Il marxismo ortodosso, col suo rigido schema binario struttura-sovrastruttura, non ha saputo spiegare lo Stato capitalistico postmoderno, tanto meno possono farlo le scuole liberali borghesi. La realtà ha infatti smentito e superato tutte le dottrine. Esso non è il rousseauviano ente che rappresenta e incarna la volontà generale. Non è un contrattualistico patto di individui atomizzati dotati di potere costituente. Non è una pura e semplice formazione giuridica o democrazia costituzionale. Non è l’apparato puramente amministrativo dei liberisti che supponevano la perfetta coincidenza tra interesse privato e quello pubblico, né quello di Hegel o Croce che lo dipingevano come “l’ingresso di Dio nel mondo” o “l’incarnazione dell’Io assoluto”.
Esso è, in Occidente, al suo per ora ultimo stadio di sviluppo, un organismo complesso che può governare la formazione sociale solo in quanto può rappresentarla in modo autoritario ma pluralisticamente, ed anche, foucaultianamente, perché abbisogna che i cittadini abbiano introiettato come naturale non solo lo scambio mercantile ma pure la necessità della propria autocoercizione.
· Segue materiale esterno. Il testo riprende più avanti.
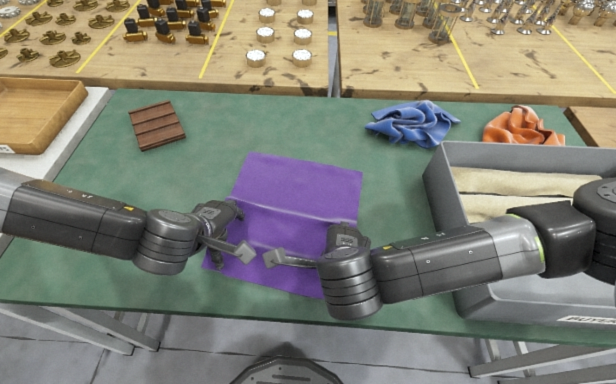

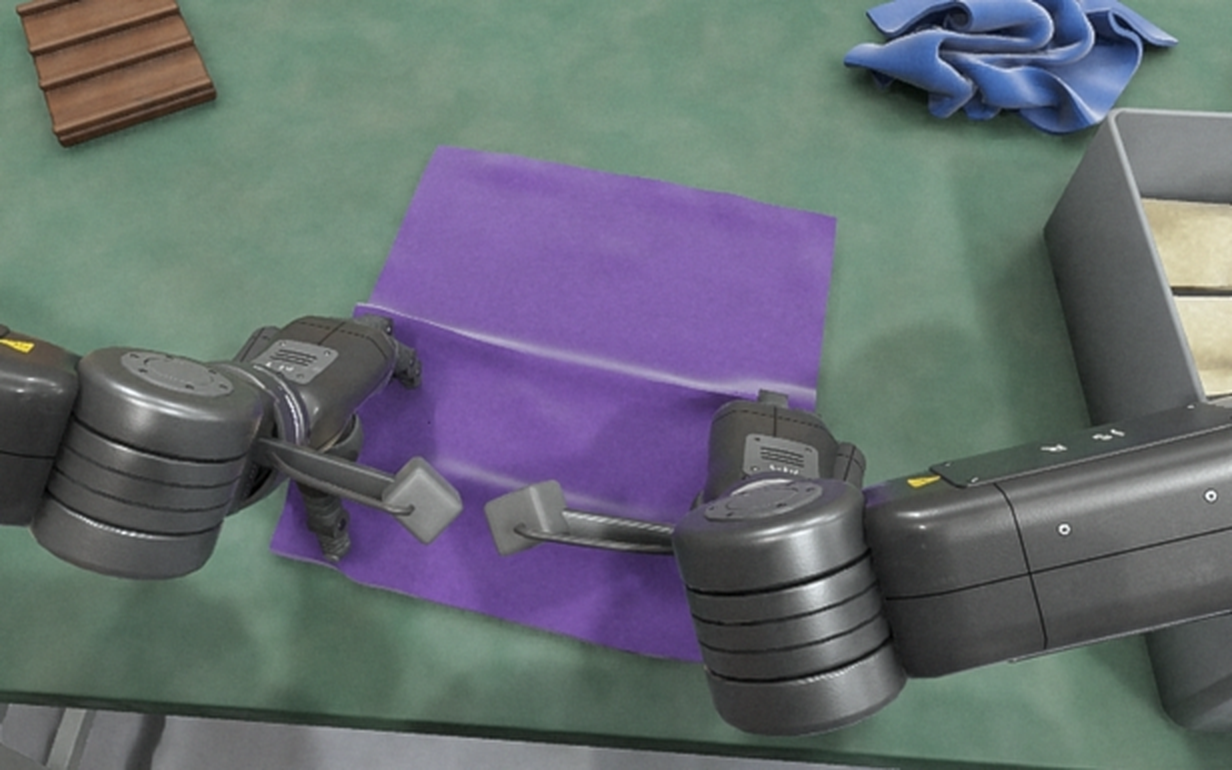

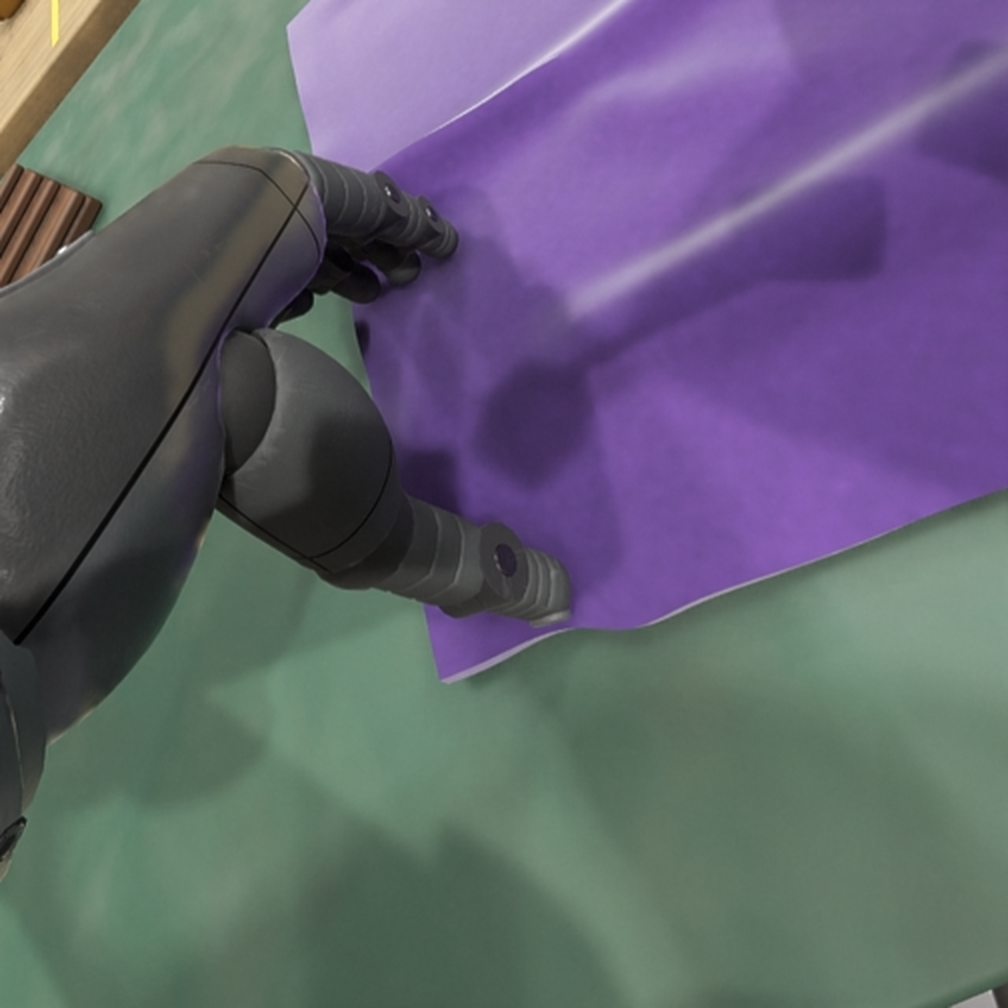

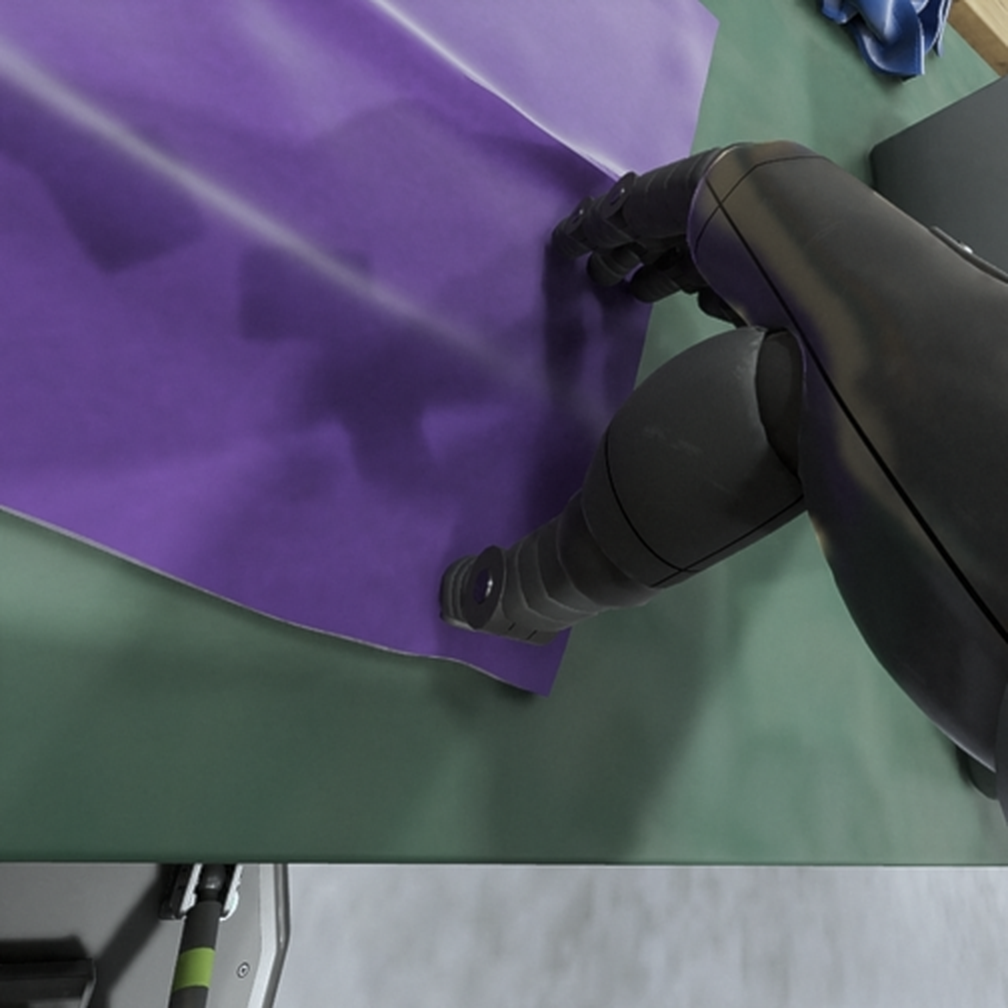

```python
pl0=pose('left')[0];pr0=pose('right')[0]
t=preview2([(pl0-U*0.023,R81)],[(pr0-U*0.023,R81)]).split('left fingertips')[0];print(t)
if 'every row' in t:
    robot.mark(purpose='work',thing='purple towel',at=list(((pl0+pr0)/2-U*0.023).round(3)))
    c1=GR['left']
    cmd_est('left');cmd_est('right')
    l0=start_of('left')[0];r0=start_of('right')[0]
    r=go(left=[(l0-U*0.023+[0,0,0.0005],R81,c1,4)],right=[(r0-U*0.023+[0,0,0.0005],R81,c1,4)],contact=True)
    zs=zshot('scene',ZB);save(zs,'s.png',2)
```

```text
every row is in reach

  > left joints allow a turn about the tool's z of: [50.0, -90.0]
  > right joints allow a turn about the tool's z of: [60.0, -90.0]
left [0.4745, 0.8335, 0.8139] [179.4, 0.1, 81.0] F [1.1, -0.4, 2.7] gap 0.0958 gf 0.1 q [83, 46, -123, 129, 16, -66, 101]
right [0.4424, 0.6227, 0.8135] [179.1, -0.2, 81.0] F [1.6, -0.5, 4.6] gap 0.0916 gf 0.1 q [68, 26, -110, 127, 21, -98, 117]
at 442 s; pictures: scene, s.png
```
Come vedremo più avanti lo Stato capitalistico postmoderno è infine polimorfico, contiene in sé elementi democratici, aristocratici, oligarchici e monarchici, il cui dosaggio cambia a seconda delle tradizioni nazionali, delle circostanze sociali, delle sue necessità di autopreservazione.
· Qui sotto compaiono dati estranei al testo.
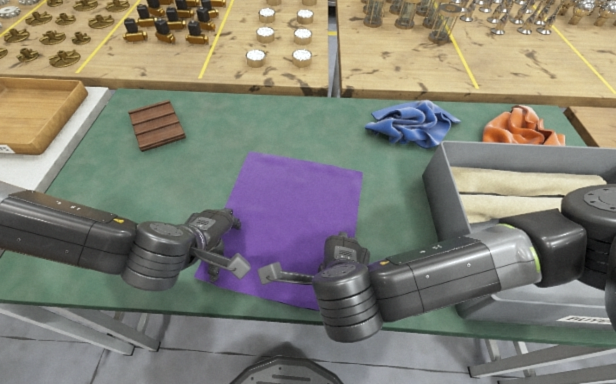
Erodoto distingueva tre forme di governo: di uno solo, di pochi, di tutti. Noi diremo che lo Stato postmoderno, che negli U.S.A. si è venuto strutturando prima che altrove, riesce ad essere democratico in quanto consente ai molti, ovvero alle moltitudini, di concorrere alle decisioni politiche, ma nell’ambito di un sistema istituzionale blindato che si avvicina al Leviatanodi Hobbes, ovvero ad un onnipotente e pervasivo Stato di Polizia.